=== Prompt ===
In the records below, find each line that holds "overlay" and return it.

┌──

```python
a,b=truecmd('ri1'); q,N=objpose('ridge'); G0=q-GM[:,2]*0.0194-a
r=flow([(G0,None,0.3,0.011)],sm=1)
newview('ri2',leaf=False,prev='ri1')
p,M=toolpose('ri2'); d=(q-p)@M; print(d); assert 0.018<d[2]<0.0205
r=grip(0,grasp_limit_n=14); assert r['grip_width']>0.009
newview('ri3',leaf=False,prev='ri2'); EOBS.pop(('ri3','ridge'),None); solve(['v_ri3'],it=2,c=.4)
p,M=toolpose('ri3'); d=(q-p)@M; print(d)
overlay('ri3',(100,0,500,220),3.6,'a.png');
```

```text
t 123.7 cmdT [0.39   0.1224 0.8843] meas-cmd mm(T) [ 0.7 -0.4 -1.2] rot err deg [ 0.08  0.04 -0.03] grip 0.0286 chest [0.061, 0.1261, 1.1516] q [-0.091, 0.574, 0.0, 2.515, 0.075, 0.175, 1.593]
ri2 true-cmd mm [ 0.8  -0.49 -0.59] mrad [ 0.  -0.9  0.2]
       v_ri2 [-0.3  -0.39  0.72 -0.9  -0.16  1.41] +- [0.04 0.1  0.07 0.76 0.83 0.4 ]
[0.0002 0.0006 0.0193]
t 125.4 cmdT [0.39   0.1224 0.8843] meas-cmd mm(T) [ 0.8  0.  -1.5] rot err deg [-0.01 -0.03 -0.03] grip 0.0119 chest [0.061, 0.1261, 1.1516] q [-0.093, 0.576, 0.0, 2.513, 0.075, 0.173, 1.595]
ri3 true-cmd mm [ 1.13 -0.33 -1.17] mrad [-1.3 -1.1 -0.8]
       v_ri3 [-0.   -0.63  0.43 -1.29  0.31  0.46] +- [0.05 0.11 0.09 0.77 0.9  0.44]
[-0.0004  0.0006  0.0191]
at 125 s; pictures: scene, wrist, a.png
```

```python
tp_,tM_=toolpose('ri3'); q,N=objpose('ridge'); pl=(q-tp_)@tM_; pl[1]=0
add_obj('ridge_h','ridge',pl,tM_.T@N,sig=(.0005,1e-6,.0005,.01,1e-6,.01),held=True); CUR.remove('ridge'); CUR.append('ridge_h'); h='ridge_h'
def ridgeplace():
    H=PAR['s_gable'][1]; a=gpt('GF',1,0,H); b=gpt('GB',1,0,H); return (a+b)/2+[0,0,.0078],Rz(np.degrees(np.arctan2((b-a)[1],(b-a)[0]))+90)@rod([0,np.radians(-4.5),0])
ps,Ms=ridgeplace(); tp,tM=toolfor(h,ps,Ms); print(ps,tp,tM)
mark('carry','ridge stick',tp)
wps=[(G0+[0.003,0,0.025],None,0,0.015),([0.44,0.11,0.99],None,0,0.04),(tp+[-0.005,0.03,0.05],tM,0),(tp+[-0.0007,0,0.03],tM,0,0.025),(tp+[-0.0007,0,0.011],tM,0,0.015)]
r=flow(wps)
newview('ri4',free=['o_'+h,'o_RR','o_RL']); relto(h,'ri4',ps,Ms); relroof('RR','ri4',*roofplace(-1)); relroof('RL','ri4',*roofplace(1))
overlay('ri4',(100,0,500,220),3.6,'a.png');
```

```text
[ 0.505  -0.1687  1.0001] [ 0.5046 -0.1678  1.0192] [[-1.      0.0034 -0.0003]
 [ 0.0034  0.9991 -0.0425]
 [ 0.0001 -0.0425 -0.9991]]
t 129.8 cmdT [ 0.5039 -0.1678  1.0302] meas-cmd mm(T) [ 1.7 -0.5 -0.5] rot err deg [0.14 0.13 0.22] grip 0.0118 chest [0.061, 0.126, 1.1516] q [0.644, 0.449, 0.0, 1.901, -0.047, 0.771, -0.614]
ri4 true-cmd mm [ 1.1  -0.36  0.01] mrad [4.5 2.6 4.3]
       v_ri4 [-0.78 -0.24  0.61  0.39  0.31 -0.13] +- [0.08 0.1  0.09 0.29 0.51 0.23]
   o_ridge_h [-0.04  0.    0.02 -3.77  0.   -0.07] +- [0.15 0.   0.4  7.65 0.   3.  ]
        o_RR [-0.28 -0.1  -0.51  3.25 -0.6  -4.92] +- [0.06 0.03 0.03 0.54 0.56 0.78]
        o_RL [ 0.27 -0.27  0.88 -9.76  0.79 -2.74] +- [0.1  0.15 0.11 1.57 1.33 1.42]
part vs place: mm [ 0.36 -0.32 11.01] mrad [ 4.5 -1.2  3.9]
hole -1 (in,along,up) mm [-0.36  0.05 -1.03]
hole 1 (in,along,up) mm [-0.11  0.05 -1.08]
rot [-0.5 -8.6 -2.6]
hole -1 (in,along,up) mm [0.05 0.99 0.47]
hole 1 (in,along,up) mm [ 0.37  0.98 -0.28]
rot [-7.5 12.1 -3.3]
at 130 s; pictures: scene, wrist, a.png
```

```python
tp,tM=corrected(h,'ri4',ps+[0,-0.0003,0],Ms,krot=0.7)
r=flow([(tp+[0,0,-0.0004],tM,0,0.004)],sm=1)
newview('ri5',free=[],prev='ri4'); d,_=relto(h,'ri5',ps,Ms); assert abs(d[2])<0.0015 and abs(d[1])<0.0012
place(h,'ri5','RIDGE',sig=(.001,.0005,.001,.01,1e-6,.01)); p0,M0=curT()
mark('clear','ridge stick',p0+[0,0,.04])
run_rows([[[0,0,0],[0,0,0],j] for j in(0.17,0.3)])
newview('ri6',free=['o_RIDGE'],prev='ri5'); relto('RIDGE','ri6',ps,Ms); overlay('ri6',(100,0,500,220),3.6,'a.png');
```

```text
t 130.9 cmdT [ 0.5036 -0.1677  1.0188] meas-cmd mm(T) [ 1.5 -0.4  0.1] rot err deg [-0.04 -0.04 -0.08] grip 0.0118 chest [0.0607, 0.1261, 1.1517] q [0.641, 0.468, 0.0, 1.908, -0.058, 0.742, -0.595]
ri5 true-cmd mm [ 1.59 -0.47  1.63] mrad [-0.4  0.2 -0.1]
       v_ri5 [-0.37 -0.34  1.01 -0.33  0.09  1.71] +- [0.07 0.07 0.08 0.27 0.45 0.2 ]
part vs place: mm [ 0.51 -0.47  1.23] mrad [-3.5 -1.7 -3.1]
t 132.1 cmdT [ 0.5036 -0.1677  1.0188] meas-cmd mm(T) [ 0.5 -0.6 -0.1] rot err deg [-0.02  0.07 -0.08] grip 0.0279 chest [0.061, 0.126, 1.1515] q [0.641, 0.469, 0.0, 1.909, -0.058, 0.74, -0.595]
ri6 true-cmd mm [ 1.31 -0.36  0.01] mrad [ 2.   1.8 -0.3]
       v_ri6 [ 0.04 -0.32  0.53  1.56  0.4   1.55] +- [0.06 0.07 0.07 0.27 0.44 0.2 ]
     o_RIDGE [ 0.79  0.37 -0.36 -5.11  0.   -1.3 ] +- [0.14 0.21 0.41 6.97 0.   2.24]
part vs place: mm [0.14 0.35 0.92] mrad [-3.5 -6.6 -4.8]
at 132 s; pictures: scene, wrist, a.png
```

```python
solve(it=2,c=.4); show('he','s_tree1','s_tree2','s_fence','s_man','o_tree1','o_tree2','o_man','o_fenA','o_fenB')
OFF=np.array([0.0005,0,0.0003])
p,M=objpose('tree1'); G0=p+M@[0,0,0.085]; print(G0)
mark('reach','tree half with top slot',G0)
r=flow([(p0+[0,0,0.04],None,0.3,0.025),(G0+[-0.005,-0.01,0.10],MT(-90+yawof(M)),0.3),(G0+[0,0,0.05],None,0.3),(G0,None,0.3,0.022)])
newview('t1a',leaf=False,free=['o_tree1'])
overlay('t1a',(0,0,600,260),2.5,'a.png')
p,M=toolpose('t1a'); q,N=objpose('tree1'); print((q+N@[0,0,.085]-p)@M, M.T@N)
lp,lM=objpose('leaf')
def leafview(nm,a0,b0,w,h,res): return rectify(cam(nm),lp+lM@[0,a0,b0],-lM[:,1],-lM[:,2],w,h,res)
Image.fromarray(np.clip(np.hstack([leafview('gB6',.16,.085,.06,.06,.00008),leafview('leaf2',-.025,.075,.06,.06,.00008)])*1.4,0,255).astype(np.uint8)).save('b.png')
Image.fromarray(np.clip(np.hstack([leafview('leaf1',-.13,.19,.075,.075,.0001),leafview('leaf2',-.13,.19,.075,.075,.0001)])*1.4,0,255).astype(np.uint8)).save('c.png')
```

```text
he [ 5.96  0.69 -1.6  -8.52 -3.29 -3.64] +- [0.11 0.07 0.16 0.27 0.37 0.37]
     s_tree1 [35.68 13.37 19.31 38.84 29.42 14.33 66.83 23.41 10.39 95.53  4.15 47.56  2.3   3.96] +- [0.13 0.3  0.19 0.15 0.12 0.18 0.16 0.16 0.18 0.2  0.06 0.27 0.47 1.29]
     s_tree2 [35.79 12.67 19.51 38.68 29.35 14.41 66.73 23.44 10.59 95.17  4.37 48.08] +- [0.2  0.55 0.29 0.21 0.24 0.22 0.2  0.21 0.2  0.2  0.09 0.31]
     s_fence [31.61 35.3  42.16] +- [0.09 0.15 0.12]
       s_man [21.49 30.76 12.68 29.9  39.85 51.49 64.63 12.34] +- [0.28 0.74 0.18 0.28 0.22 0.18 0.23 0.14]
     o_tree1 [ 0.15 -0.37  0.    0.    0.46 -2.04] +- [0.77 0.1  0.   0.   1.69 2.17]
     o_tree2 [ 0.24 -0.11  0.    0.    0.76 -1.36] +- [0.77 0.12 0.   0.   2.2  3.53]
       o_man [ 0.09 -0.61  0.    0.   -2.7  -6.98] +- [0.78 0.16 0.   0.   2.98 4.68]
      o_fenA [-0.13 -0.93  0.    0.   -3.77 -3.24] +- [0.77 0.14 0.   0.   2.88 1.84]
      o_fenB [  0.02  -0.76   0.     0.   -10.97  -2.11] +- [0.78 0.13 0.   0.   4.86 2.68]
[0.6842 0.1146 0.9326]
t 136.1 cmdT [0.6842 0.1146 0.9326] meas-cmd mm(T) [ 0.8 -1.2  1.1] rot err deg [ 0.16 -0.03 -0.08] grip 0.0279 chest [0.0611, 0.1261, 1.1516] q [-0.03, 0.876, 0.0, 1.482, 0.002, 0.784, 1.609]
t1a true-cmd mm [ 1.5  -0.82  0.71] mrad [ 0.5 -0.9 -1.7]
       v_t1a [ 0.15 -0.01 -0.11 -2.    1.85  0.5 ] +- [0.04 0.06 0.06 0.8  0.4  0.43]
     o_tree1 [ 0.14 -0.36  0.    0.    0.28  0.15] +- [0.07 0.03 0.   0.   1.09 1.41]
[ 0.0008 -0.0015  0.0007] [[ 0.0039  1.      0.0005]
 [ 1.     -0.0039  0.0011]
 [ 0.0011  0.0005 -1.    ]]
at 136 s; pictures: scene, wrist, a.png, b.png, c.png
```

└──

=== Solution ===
overlay('ri3',(100,0,500,220),3.6,'a.png');
overlay('ri4',(100,0,500,220),3.6,'a.png');
newview('ri6',free=['o_RIDGE'],prev='ri5'); relto('RIDGE','ri6',ps,Ms); overlay('ri6',(100,0,500,220),3.6,'a.png');
overlay('t1a',(0,0,600,260),2.5,'a.png')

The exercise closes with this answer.